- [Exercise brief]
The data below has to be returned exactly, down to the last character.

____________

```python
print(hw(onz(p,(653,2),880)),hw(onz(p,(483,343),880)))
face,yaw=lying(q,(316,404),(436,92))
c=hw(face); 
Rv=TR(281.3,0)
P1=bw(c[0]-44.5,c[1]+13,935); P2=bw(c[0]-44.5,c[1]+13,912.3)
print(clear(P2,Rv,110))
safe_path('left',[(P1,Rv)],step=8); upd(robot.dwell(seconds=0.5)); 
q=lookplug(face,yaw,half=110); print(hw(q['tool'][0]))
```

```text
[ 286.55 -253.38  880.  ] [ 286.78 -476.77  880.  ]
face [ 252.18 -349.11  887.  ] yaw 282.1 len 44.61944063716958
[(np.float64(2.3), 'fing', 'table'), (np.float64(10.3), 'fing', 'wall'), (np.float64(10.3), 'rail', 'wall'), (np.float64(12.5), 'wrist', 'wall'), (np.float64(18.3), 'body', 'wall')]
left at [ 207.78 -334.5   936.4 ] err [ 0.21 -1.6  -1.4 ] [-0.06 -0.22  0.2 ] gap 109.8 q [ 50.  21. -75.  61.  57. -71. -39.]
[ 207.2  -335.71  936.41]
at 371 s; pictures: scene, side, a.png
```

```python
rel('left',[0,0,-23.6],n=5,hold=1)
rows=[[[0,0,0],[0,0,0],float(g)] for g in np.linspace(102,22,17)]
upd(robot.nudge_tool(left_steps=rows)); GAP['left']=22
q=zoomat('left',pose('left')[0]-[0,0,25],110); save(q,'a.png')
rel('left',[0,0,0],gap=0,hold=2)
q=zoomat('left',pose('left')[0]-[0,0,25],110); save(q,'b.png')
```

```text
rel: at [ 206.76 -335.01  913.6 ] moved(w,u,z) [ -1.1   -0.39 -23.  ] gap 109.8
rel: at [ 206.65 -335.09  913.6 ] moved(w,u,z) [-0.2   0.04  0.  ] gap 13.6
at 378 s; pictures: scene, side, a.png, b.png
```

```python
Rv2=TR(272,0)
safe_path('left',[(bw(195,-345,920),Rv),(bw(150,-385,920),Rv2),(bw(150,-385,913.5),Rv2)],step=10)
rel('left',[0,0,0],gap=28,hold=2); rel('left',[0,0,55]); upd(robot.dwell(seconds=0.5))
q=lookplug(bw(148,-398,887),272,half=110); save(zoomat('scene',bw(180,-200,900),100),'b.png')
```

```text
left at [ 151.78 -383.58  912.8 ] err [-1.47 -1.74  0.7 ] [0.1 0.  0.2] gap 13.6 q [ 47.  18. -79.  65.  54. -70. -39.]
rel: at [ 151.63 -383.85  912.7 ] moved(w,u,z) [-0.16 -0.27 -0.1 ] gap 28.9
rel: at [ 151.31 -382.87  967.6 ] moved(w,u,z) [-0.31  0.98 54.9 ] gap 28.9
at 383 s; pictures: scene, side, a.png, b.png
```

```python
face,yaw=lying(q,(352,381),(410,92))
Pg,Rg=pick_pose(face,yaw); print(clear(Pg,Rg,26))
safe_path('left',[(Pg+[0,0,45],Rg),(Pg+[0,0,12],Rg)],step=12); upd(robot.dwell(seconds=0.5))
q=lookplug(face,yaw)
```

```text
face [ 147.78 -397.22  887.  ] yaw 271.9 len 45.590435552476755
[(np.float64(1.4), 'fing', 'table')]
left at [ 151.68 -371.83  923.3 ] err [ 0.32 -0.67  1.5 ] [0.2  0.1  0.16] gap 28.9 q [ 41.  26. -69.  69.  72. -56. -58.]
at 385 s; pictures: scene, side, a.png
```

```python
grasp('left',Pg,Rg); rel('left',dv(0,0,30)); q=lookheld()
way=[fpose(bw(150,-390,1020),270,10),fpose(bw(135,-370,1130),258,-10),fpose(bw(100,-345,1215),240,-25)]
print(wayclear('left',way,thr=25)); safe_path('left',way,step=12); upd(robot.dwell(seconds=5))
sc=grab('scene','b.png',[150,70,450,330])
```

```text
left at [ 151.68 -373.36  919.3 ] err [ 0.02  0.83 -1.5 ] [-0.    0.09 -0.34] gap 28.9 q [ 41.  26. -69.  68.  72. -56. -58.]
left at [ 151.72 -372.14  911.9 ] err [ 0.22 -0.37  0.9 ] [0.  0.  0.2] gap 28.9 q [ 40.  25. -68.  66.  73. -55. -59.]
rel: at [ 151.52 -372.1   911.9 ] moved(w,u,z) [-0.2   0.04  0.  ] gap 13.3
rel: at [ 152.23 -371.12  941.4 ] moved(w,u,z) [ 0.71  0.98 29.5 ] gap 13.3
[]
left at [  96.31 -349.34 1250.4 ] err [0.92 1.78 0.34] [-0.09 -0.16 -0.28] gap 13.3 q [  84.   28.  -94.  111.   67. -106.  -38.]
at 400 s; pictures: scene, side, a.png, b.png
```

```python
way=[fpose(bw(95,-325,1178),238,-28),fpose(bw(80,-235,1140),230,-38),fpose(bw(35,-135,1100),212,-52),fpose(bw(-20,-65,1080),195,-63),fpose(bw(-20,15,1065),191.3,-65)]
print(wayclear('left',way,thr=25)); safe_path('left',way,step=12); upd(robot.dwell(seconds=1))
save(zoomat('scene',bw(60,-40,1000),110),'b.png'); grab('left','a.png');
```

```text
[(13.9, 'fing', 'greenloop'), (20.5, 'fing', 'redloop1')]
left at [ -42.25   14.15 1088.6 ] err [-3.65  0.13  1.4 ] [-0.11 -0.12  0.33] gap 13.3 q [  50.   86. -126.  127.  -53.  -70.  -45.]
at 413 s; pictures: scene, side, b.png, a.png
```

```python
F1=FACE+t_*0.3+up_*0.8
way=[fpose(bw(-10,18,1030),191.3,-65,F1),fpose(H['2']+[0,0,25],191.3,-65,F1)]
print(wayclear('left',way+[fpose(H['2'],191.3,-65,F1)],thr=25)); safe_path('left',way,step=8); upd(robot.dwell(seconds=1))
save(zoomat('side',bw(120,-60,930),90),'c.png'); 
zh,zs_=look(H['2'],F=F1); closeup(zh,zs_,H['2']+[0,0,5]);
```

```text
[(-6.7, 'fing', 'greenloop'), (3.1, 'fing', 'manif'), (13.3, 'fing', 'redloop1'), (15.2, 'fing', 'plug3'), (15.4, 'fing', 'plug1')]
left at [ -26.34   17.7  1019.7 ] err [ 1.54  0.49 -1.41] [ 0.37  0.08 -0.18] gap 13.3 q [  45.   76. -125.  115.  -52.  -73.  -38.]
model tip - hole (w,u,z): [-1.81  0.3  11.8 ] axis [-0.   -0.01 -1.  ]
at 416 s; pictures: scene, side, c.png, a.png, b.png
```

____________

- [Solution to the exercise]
```python
print(hw(onz(p,(653,2),880)),hw(onz(p,(483,343),880)))
face,yaw=lying(q,(316,404),(436,92))
c=hw(face); 
Rv=TR(281.3,0)
P1=bw(c[0]-44.5,c[1]+13,935); P2=bw(c[0]-44.5,c[1]+13,912.3)
print(clear(P2,Rv,110))
safe_path('left',[(P1,Rv)],step=8); upd(robot.dwell(seconds=0.5)); 
q=lookplug(face,yaw,half=110); print(hw(q['tool'][0]))
```

```text
[ 286.55 -253.38  880.  ] [ 286.78 -476.77  880.  ]
face [ 252.18 -349.11  887.  ] yaw 282.1 len 44.61944063716958
[(np.float64(2.3), 'fing', 'table'), (np.float64(10.3), 'fing', 'wall'), (np.float64(10.3), 'rail', 'wall'), (np.float64(12.5), 'wrist', 'wall'), (np.float64(18.3), 'body', 'wall')]
left at [ 207.78 -334.5   936.4 ] err [ 0.21 -1.6  -1.4 ] [-0.06 -0.22  0.2 ] gap 109.8 q [ 50.  21. -75.  61.  57. -71. -39.]
[ 207.2  -335.71  936.41]
at 371 s; pictures: scene, side, a.png
```

```python
rel('left',[0,0,-23.6],n=5,hold=1)
rows=[[[0,0,0],[0,0,0],float(g)] for g in np.linspace(102,22,17)]
upd(robot.nudge_tool(left_steps=rows)); GAP['left']=22
q=zoomat('left',pose('left')[0]-[0,0,25],110); save(q,'a.png')
rel('left',[0,0,0],gap=0,hold=2)
q=zoomat('left',pose('left')[0]-[0,0,25],110); save(q,'b.png')
```

```text
rel: at [ 206.76 -335.01  913.6 ] moved(w,u,z) [ -1.1   -0.39 -23.  ] gap 109.8
rel: at [ 206.65 -335.09  913.6 ] moved(w,u,z) [-0.2   0.04  0.  ] gap 13.6
at 378 s; pictures: scene, side, a.png, b.png
```

```python
Rv2=TR(272,0)
safe_path('left',[(bw(195,-345,920),Rv),(bw(150,-385,920),Rv2),(bw(150,-385,913.5),Rv2)],step=10)
rel('left',[0,0,0],gap=28,hold=2); rel('left',[0,0,55]); upd(robot.dwell(seconds=0.5))
q=lookplug(bw(148,-398,887),272,half=110); save(zoomat('scene',bw(180,-200,900),100),'b.png')
```

```text
left at [ 151.78 -383.58  912.8 ] err [-1.47 -1.74  0.7 ] [0.1 0.  0.2] gap 13.6 q [ 47.  18. -79.  65.  54. -70. -39.]
rel: at [ 151.63 -383.85  912.7 ] moved(w,u,z) [-0.16 -0.27 -0.1 ] gap 28.9
rel: at [ 151.31 -382.87  967.6 ] moved(w,u,z) [-0.31  0.98 54.9 ] gap 28.9
at 383 s; pictures: scene, side, a.png, b.png
```

```python
face,yaw=lying(q,(352,381),(410,92))
Pg,Rg=pick_pose(face,yaw); print(clear(Pg,Rg,26))
safe_path('left',[(Pg+[0,0,45],Rg),(Pg+[0,0,12],Rg)],step=12); upd(robot.dwell(seconds=0.5))
q=lookplug(face,yaw)
```

```text
face [ 147.78 -397.22  887.  ] yaw 271.9 len 45.590435552476755
[(np.float64(1.4), 'fing', 'table')]
left at [ 151.68 -371.83  923.3 ] err [ 0.32 -0.67  1.5 ] [0.2  0.1  0.16] gap 28.9 q [ 41.  26. -69.  69.  72. -56. -58.]
at 385 s; pictures: scene, side, a.png
```

```python
grasp('left',Pg,Rg); rel('left',dv(0,0,30)); q=lookheld()
way=[fpose(bw(150,-390,1020),270,10),fpose(bw(135,-370,1130),258,-10),fpose(bw(100,-345,1215),240,-25)]
print(wayclear('left',way,thr=25)); safe_path('left',way,step=12); upd(robot.dwell(seconds=5))
sc=grab('scene','b.png',[150,70,450,330])
```

```text
left at [ 151.68 -373.36  919.3 ] err [ 0.02  0.83 -1.5 ] [-0.    0.09 -0.34] gap 28.9 q [ 41.  26. -69.  68.  72. -56. -58.]
left at [ 151.72 -372.14  911.9 ] err [ 0.22 -0.37  0.9 ] [0.  0.  0.2] gap 28.9 q [ 40.  25. -68.  66.  73. -55. -59.]
rel: at [ 151.52 -372.1   911.9 ] moved(w,u,z) [-0.2   0.04  0.  ] gap 13.3
rel: at [ 152.23 -371.12  941.4 ] moved(w,u,z) [ 0.71  0.98 29.5 ] gap 13.3
[]
left at [  96.31 -349.34 1250.4 ] err [0.92 1.78 0.34] [-0.09 -0.16 -0.28] gap 13.3 q [  84.   28.  -94.  111.   67. -106.  -38.]
at 400 s; pictures: scene, side, a.png, b.png
```

```python
way=[fpose(bw(95,-325,1178),238,-28),fpose(bw(80,-235,1140),230,-38),fpose(bw(35,-135,1100),212,-52),fpose(bw(-20,-65,1080),195,-63),fpose(bw(-20,15,1065),191.3,-65)]
print(wayclear('left',way,thr=25)); safe_path('left',way,step=12); upd(robot.dwell(seconds=1))
save(zoomat('scene',bw(60,-40,1000),110),'b.png'); grab('left','a.png');
```

```text
[(13.9, 'fing', 'greenloop'), (20.5, 'fing', 'redloop1')]
left at [ -42.25   14.15 1088.6 ] err [-3.65  0.13  1.4 ] [-0.11 -0.12  0.33] gap 13.3 q [  50.   86. -126.  127.  -53.  -70.  -45.]
at 413 s; pictures: scene, side, b.png, a.png
```

```python
F1=FACE+t_*0.3+up_*0.8
way=[fpose(bw(-10,18,1030),191.3,-65,F1),fpose(H['2']+[0,0,25],191.3,-65,F1)]
print(wayclear('left',way+[fpose(H['2'],191.3,-65,F1)],thr=25)); safe_path('left',way,step=8); upd(robot.dwell(seconds=1))
save(zoomat('side',bw(120,-60,930),90),'c.png'); 
zh,zs_=look(H['2'],F=F1); closeup(zh,zs_,H['2']+[0,0,5]);
```

```text
[(-6.7, 'fing', 'greenloop'), (3.1, 'fing', 'manif'), (13.3, 'fing', 'redloop1'), (15.2, 'fing', 'plug3'), (15.4, 'fing', 'plug1')]
left at [ -26.34   17.7  1019.7 ] err [ 1.54  0.49 -1.41] [ 0.37  0.08 -0.18] gap 13.3 q [  45.   76. -125.  115.  -52.  -73.  -38.]
model tip - hole (w,u,z): [-1.81  0.3  11.8 ] axis [-0.   -0.01 -1.  ]
at 416 s; pictures: scene, side, c.png, a.png, b.png
```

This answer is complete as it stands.